It’s in the rest of the casting, though, that the big cracks in this flick begin to show. First off, Anton Yelchin is just a straight-up bore as Charley, and nowhere near as interesting, or even mildly sympathetic, as a lead needs to be. He just never gives you much of any reason to give a shit whether or not he, and by extension through him everyone he loves, gets killed. So that’s a bit of a bummer. He’s not even so much actively bad as he is just crushingly bland. And the same can be aid for his supposedly too-hot-for-him, entirely-out-of-his-league girlfriend, Amy, played by Imogen Poots (today’s winner of the “celebrity-names-that-are-too-fucking-clever-by-half award, runner-up being Miranda July), who (sorry to be superficial, but) isn’t all that outrageously hot and more importantly isn’t all that good an actress. And finally, we’ve got Toni Collette slumming is as Charley’s mom (quite an international cast here, by the way — Collette’s Australian, Yelchin’s Russian, Tennant and Poots are British, and Farrell’s Irish), who’s serviceable enough, but this role is too blase for an actress of consequence like her to be messing with.

And lastly on the poor casting and performances front, and this one really hurts — Christopher Mintz-Plasee, McLovin himself, absolutely sucks as the 2001 version of Evil Ed. Granted, the script absolutely wrecks the character from the outset, turning a likable geek from the original into an asshole geek in this one, but even still, Mintz-Plasse is so unconvincing as a prick-ish nerd, and even more unconvincing one’s he’s “turned” by Jerry, that even a better-written character wouldn’t have stood a chance.

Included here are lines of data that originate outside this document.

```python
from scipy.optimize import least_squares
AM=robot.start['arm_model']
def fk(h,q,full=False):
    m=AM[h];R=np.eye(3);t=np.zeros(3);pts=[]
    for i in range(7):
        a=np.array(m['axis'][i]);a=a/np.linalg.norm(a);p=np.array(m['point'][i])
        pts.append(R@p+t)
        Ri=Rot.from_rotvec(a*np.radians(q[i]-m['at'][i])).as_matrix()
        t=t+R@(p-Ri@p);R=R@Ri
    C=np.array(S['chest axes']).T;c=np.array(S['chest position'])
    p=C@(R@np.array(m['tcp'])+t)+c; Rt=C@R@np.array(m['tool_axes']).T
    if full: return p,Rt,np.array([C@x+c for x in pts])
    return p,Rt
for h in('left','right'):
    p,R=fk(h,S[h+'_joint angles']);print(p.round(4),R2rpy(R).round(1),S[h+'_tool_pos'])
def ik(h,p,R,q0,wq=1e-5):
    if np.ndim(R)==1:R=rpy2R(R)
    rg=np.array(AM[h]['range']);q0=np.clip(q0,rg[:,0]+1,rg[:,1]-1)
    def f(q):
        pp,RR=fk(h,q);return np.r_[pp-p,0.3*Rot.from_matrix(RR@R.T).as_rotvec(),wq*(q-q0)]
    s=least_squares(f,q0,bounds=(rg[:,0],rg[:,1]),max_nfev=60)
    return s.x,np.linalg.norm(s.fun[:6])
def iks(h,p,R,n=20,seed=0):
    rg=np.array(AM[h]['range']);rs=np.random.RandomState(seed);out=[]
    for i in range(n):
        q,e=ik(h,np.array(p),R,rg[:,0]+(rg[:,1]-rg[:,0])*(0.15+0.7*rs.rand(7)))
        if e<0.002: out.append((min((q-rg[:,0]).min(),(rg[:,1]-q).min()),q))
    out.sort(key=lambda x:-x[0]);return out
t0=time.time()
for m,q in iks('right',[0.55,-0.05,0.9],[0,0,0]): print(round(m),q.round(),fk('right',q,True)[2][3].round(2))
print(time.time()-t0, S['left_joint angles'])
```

The other big flaw with this film is the script itself. the pacing just seems off from the start and when the film’s earlier attempts at blending some comedy into the mix, as the original did so effortlessly, are abandoned, we end up with a flick that takes itself way too seriously when at the outset it seemed like it wanted to plant its tongue firmly in its cheek. The massive, cop-out, deus ex machina-type plot device that resolves everything at the conclusion is impossibly lame, too, and probably made David Tennant feel right at home because it’s just the sort of mega-big, but mega-cheap-and-obvious ending that Russell T. Davies used to wrap up every season of Doctor Who with.

All that being said, there’s slightly more good than bad here on the whole, especially if you see it in 3-D (and yes, this was actually shot in 3-D rather than having it added in post-production, so there are some really cool, old-school 3-D style moments), and hey, you even get a cameo by the original Jerry himself, Chris Sarandon, so all is not lost by any means. But it sure comes close. Gillespie and crew seem to either lose sight of, or change their minds about, exactly what type of film they’re making here at right about the halfway mark, and make the rather perplexing choice to bury the fun under the grim way past the point where they ever had much chance of actually scaring us very much,  and the result is a movie that tries to be more than it has any business being, and consequently, and ironically, ends up being so much less. in short, it’s tough to go for pure thrills, chills, and gore when you start off letting us know we needn’t take anything here too seriously. Either stick with trying to blend horror and comedy from start to finish, as the original did so successfully, or just go with one or the other. And hey, if you ‘re absolutely determined to convince us that suddenly,out of nowhere, this now-dark-and-humorless world has consequences, don’t insult our intelligence by telegraphing an obviously consequence-free ending  (remember that deus ex machina I mentioned a second ago?) while there’s still a good half hour left to go.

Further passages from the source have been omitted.